Do we still need facts?

by Jamie McKenzie (about author)

It seems like a dumb question, right?

But much of the USA watched the Senate Judiciary Committee struggle with questions of fact as the nominee to the Supreme Court stood accused of sexual assaults during his high school and college years. Several Senators called for an FBI investigation into the charges, asserting that they could not approve his nomination without MORE FACTS.

Unfortunately, we are seeing a shift in the way many people make their decisions. It is not an entirely new phenomenon, as folks have been cutting corners and skipping careful research for decades, believing what they hear (and want to hear) without checking to see if the claims and statements are truthful.

Have some people decided
that facts no longer matter?


Photo © J.McKenzie

Going back to the 1930s, we saw leaders climb to power in a number of countries by playing to the fears of people who had suffered in various ways. Scapegoating was a favorite tactic along with false claims and stirring music. Feelings became more important than facts.

It should be noted that demagogues can rise on the Left and on the Right. They use similar tactics and show little respect for facts. They specialize in disinformation and lies. Propaganda is their medium and PhotoShopping Reality has been their tactic long before the software arrived.

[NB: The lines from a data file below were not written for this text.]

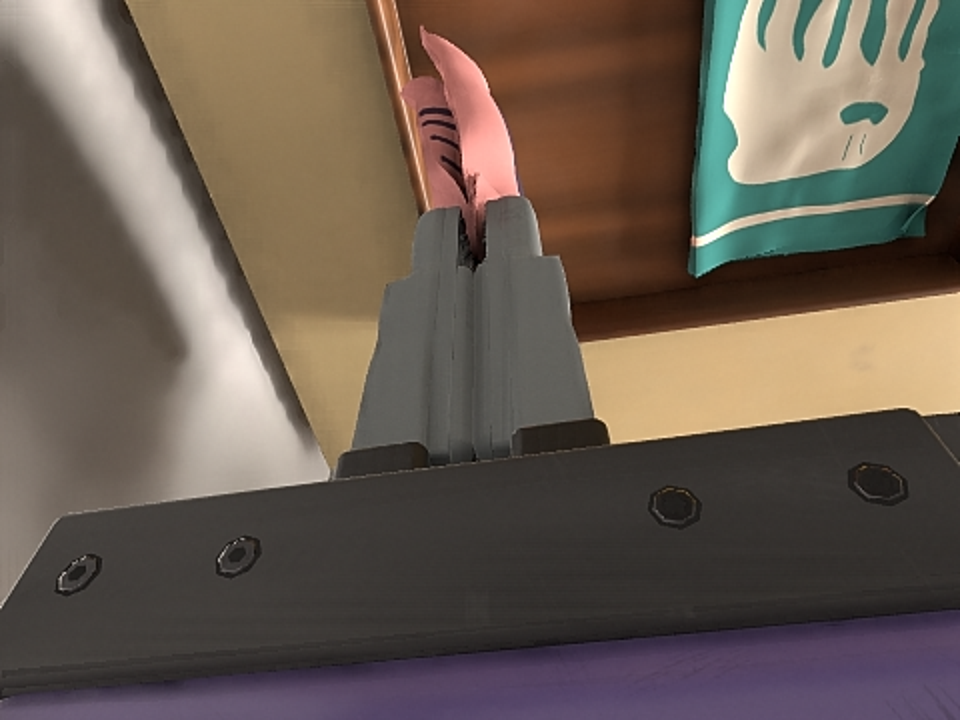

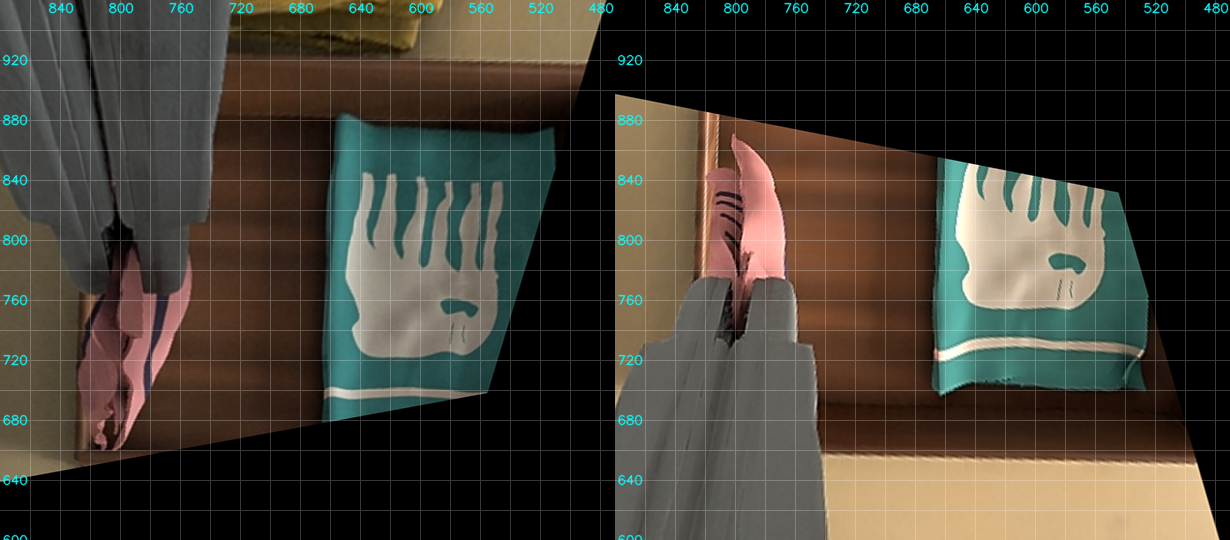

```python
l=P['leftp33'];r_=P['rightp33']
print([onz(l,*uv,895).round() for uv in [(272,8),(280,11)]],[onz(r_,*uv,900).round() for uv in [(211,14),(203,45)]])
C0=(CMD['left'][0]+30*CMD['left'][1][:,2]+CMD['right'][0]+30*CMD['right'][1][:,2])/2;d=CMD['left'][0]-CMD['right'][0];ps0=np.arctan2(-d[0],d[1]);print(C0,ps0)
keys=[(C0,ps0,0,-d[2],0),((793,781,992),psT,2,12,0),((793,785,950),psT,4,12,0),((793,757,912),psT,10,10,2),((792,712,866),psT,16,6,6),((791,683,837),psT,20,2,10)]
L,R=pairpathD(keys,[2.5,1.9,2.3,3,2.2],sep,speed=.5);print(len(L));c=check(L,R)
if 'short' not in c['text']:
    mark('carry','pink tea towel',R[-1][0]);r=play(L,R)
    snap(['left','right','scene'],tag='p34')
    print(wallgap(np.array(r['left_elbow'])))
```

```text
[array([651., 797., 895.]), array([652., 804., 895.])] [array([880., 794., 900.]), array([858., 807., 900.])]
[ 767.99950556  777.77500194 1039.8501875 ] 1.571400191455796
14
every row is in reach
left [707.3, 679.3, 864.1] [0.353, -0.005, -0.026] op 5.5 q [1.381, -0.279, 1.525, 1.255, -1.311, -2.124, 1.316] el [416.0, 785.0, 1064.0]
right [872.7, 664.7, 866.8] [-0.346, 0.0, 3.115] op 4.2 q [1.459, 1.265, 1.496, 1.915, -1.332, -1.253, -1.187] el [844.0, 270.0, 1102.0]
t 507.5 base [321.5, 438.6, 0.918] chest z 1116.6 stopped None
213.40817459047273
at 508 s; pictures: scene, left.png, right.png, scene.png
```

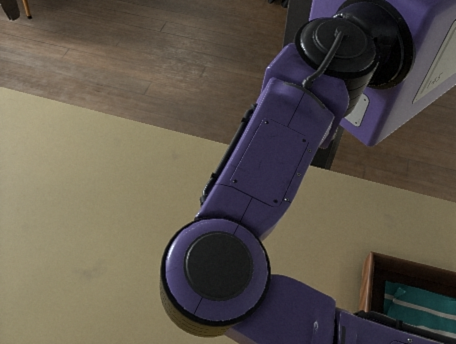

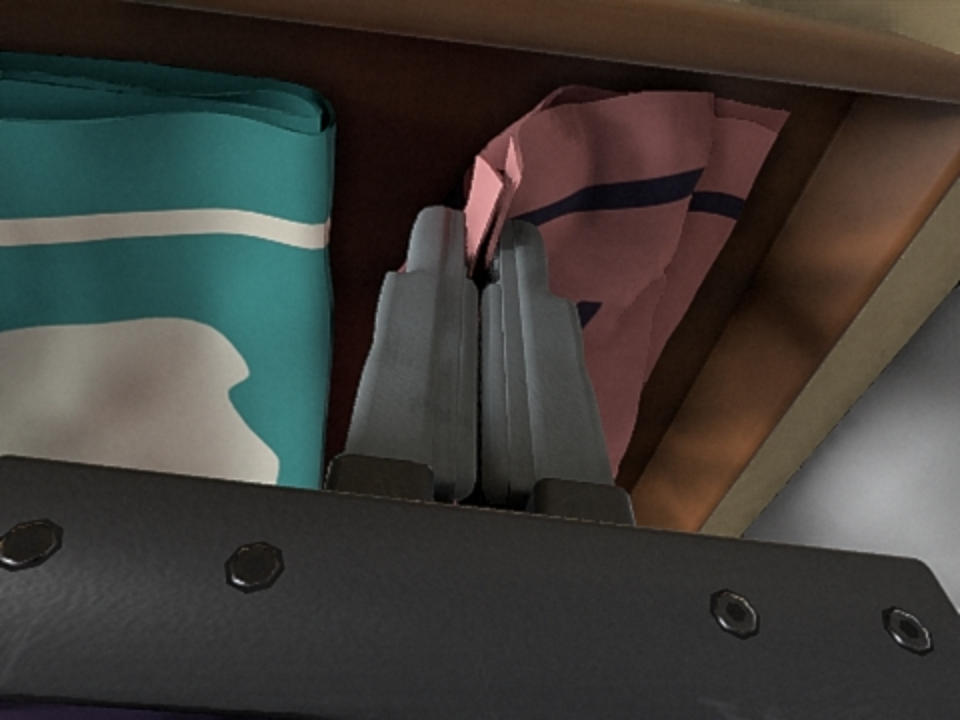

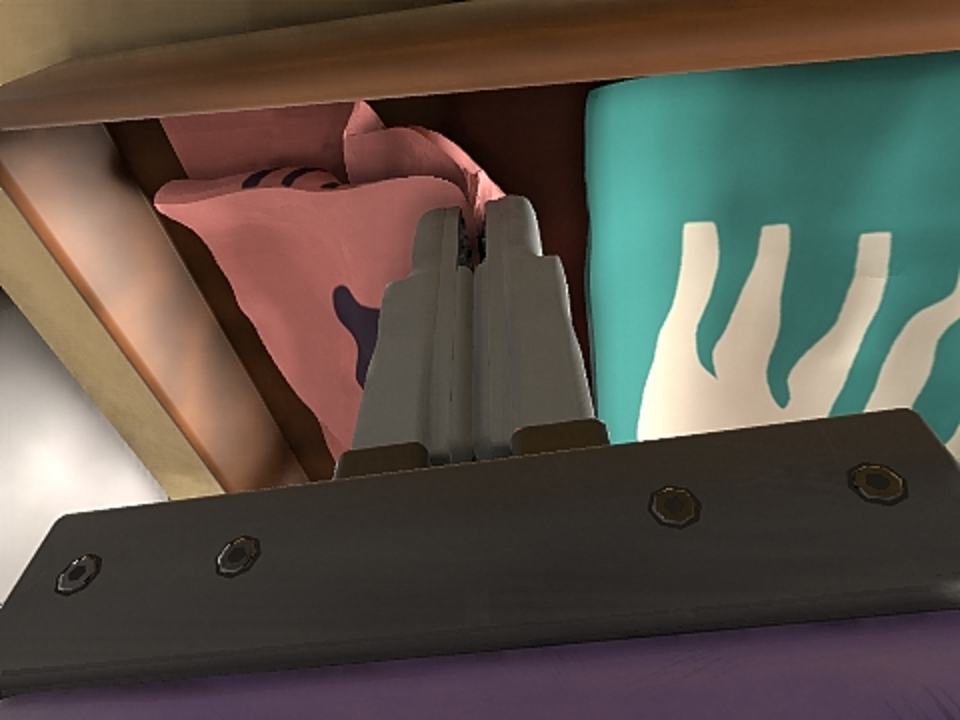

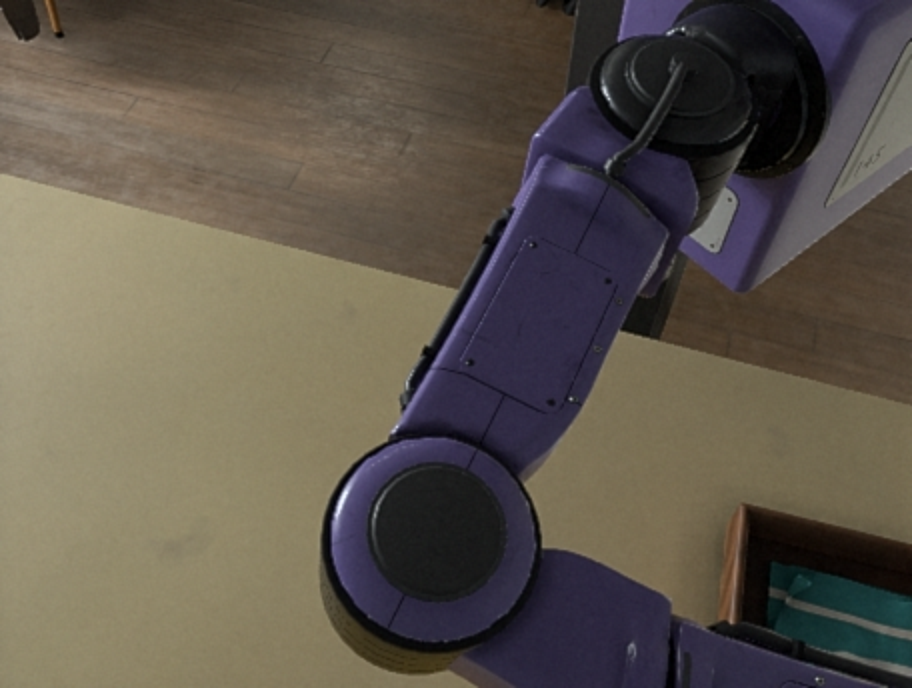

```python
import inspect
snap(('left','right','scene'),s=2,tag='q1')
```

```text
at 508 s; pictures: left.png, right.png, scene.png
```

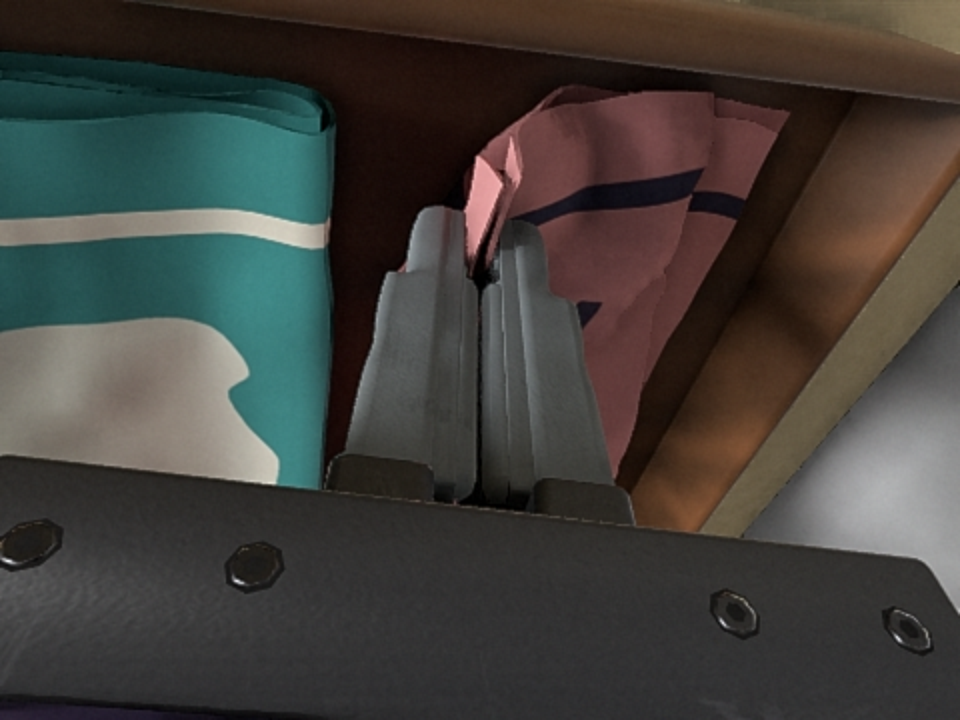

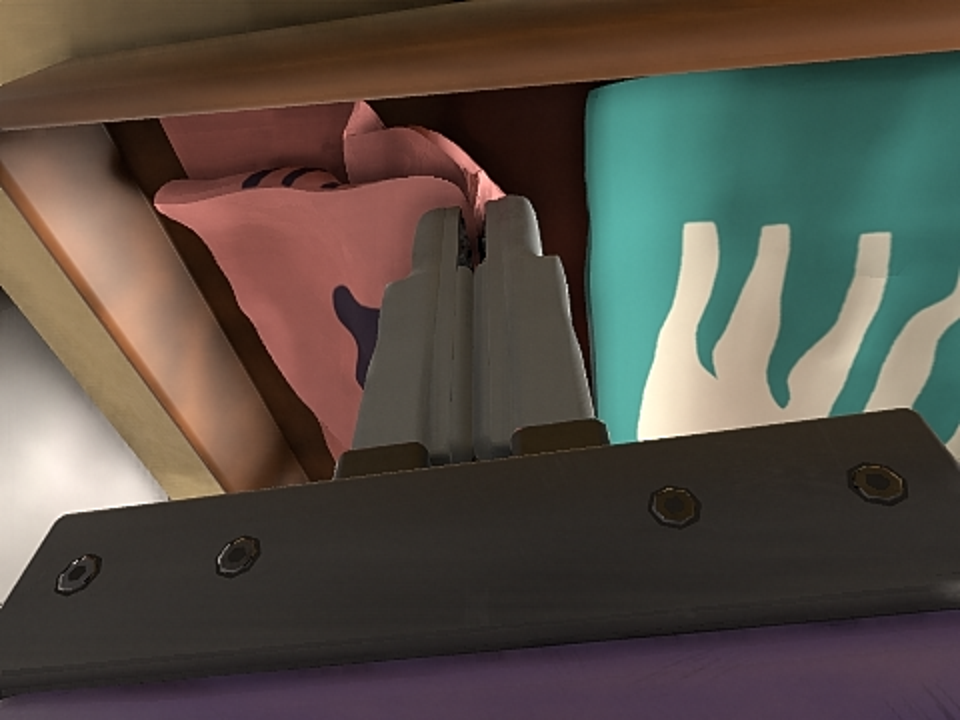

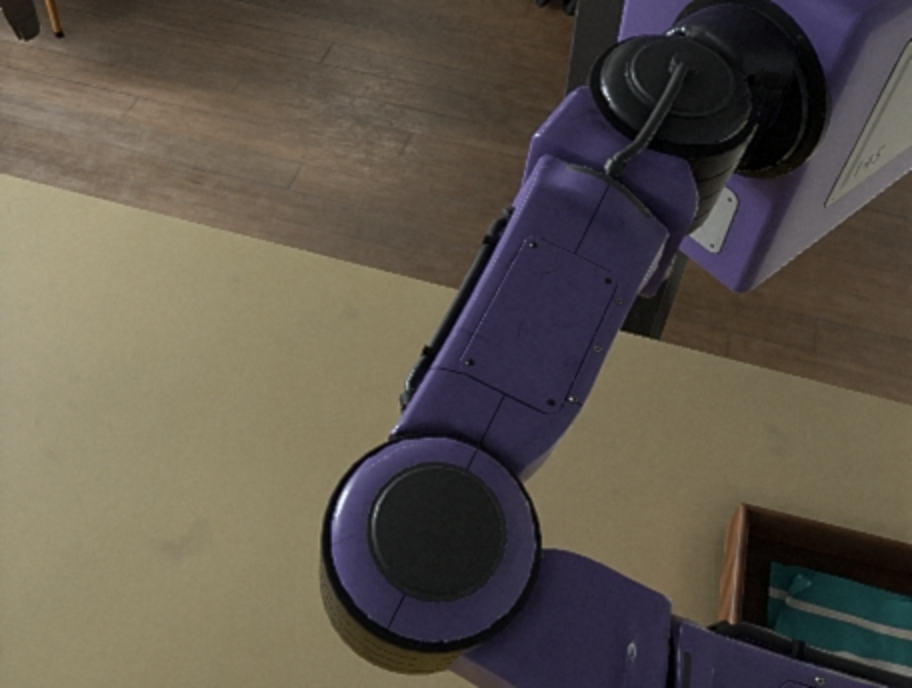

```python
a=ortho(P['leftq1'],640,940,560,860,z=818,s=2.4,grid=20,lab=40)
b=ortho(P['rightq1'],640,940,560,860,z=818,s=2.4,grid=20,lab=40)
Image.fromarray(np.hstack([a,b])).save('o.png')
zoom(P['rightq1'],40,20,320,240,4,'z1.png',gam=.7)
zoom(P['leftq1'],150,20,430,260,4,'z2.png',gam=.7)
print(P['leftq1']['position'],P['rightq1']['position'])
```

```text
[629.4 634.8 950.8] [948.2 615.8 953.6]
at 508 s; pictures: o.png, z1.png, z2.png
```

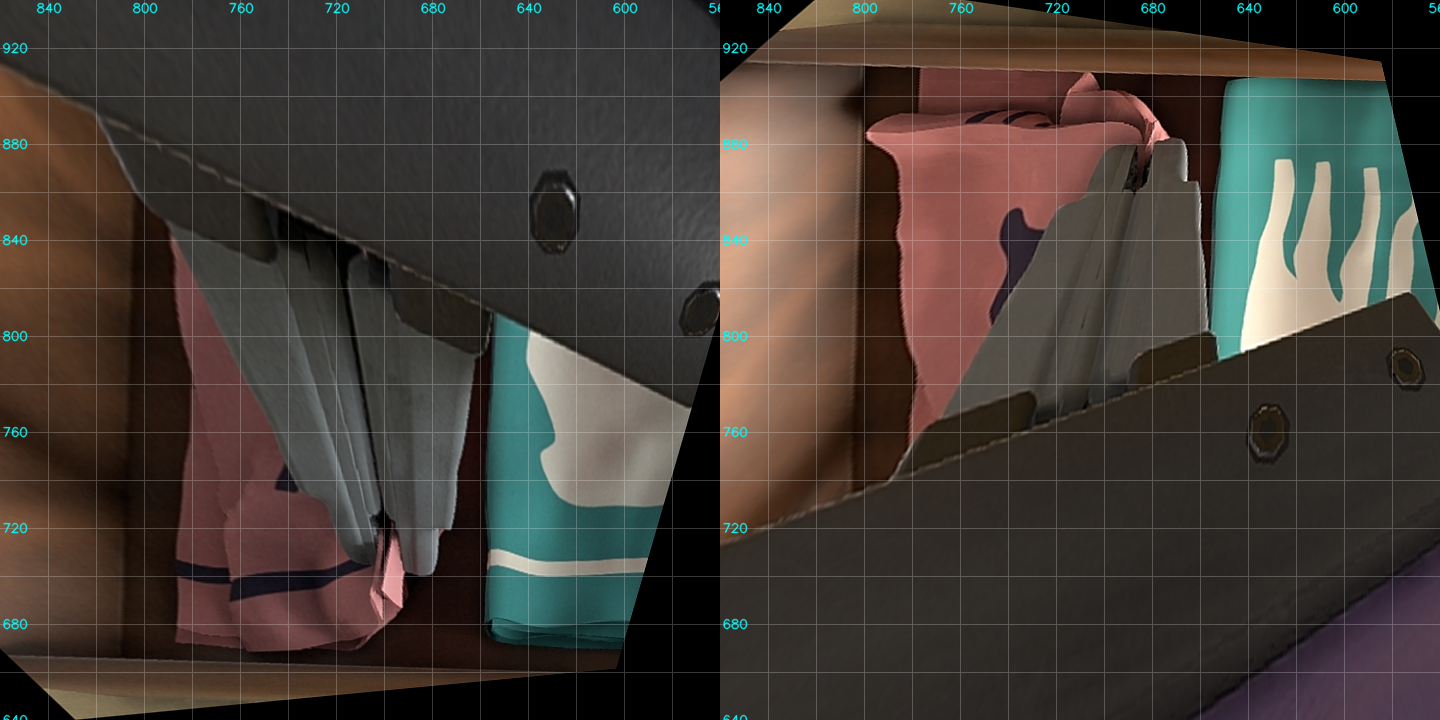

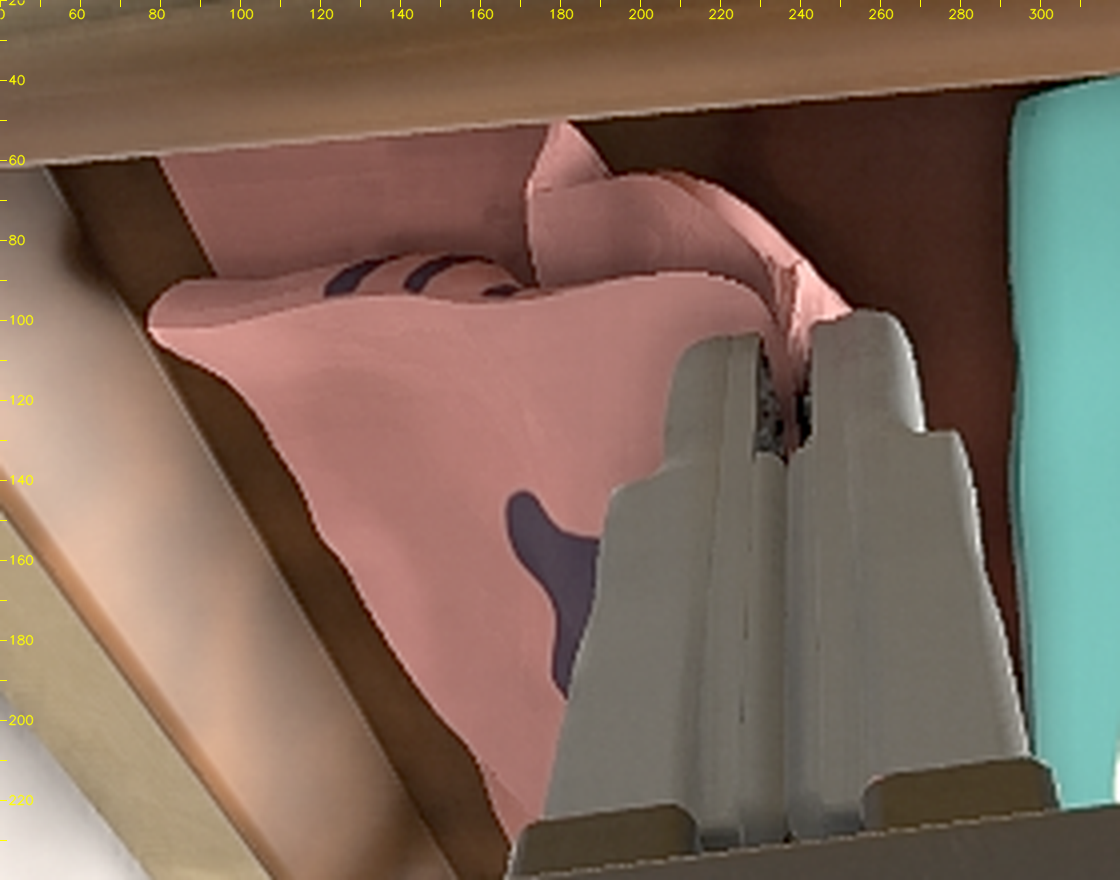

But this is not just about politics. Mentalsoftness crops up whenever decisions might deserve some careful thought and research.

Prime Indicators of MentalSoftness™
1. Fondness for clichés and clichéd thinking - simple statements that are time worn, familiar and likely to carry surface appeal.
2. Reliance upon maxims - truisms, platitudes, banalities and hackneyed sayings - to handle demanding, complex situations requiring thought and careful consideration.
3. Appetite for bromides - the quick fix, the easy answer, the sugar coated pill, the great escape, the short cut, the template, the cheat sheet.
4. Preference for platitudes - near truths, slogans, jingles, catch phrases and buzzwords.
5. Vulnerability to propaganda, demagoguery and mass movements based on appeals to emotions, fears and prejudice.
6. Impatience with thorough and dispassionate analysis.
7. Eagerness to join some crowd or mob or other - wear, do and think what is fashionable, cool, hip, fab, or the opposite or whatever . . .
8. Hunger for vivid and dramatic packaging.
9. Fascination with the story, the play, the drama, the show, the episode and the epic rather than the idea, the question, the argument, the premise, the logic or the substance. We're not talking good stories or song lines here. We're talking pulp fiction.
10. Enchantment with cults, personalities, celebrities, chat, gossip, hype, speculation, buzz and blather.

Good schools and good teachers will combat mentalsoftness by equipping students with the 16 Habits of Mind identified by Costa and Kallick along with the questioning and thinking skills required to approach the truth. I have long argued that students must be equipped with a Questioning Toolkit to assist with this effort.



We might even hope to create a generation of what I call "Serial Questioners" who persist in the pursuit of truth much like a pit bull.



In these times of spin, deception and false claims, debunking has become a survival skill for everyone.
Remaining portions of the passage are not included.